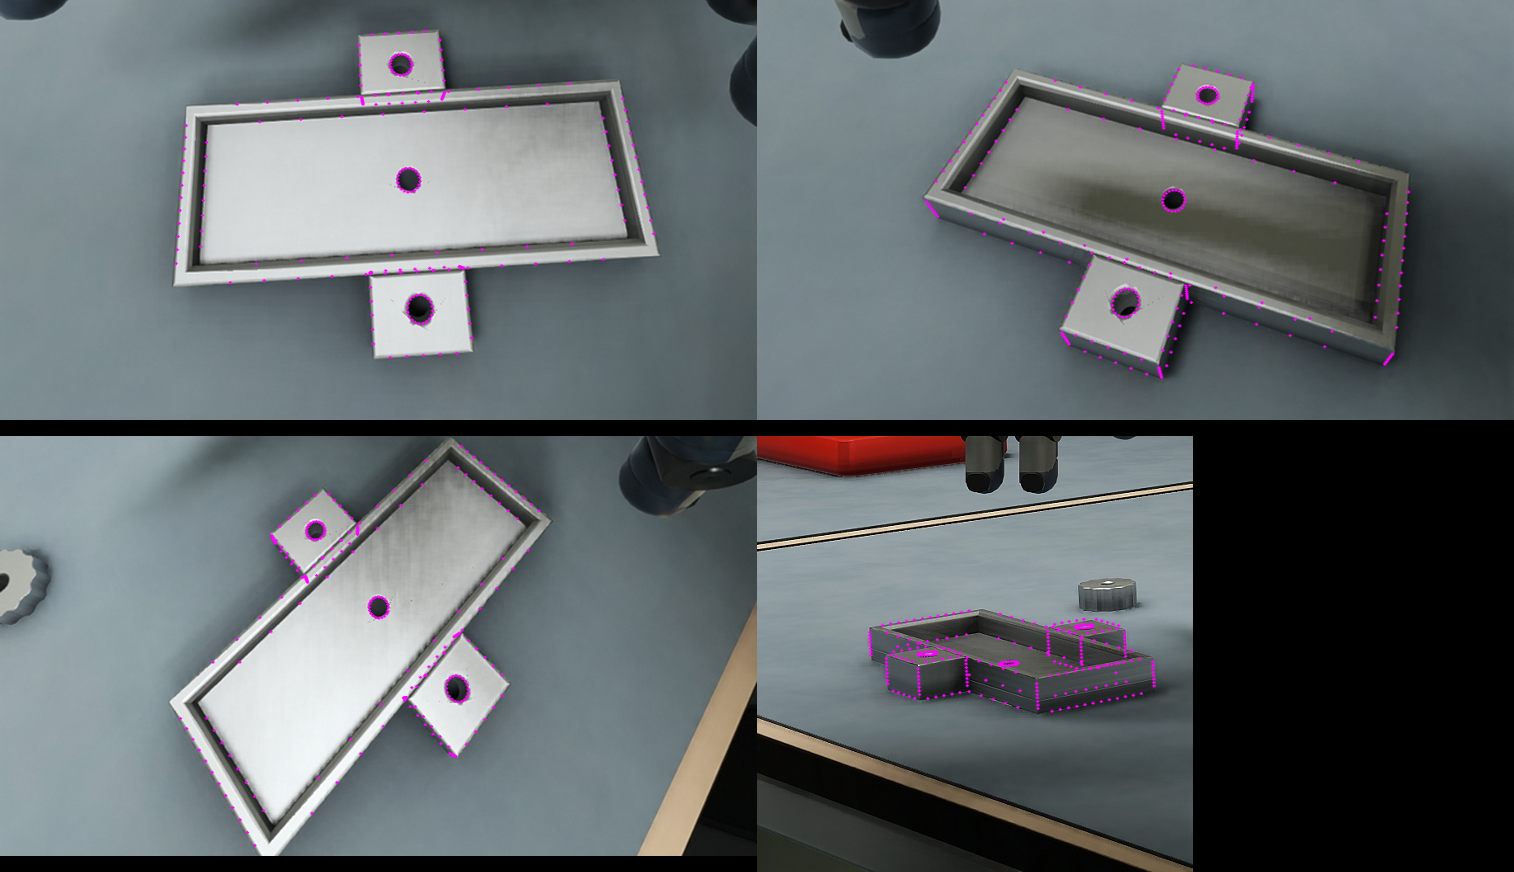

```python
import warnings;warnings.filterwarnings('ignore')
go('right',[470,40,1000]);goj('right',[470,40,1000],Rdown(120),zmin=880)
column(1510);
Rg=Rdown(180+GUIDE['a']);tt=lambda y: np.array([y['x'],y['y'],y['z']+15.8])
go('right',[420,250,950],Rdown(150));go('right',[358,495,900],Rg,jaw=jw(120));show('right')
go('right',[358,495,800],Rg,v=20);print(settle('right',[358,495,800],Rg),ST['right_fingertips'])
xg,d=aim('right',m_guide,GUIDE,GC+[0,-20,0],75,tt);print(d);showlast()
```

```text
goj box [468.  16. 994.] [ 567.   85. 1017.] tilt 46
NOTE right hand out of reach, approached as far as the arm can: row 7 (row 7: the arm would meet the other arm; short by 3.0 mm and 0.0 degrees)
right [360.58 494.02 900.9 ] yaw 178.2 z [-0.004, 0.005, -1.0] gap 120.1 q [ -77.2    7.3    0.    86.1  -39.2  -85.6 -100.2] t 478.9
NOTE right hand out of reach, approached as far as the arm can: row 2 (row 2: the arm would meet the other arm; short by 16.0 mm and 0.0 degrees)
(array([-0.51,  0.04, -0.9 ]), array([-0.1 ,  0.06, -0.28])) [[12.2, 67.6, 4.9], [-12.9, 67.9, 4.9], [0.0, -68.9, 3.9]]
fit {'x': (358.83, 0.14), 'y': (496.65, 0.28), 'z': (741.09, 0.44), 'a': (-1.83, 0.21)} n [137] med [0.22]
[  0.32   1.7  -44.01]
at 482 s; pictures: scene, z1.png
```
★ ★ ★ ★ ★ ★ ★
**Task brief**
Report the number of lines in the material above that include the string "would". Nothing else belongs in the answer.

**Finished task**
2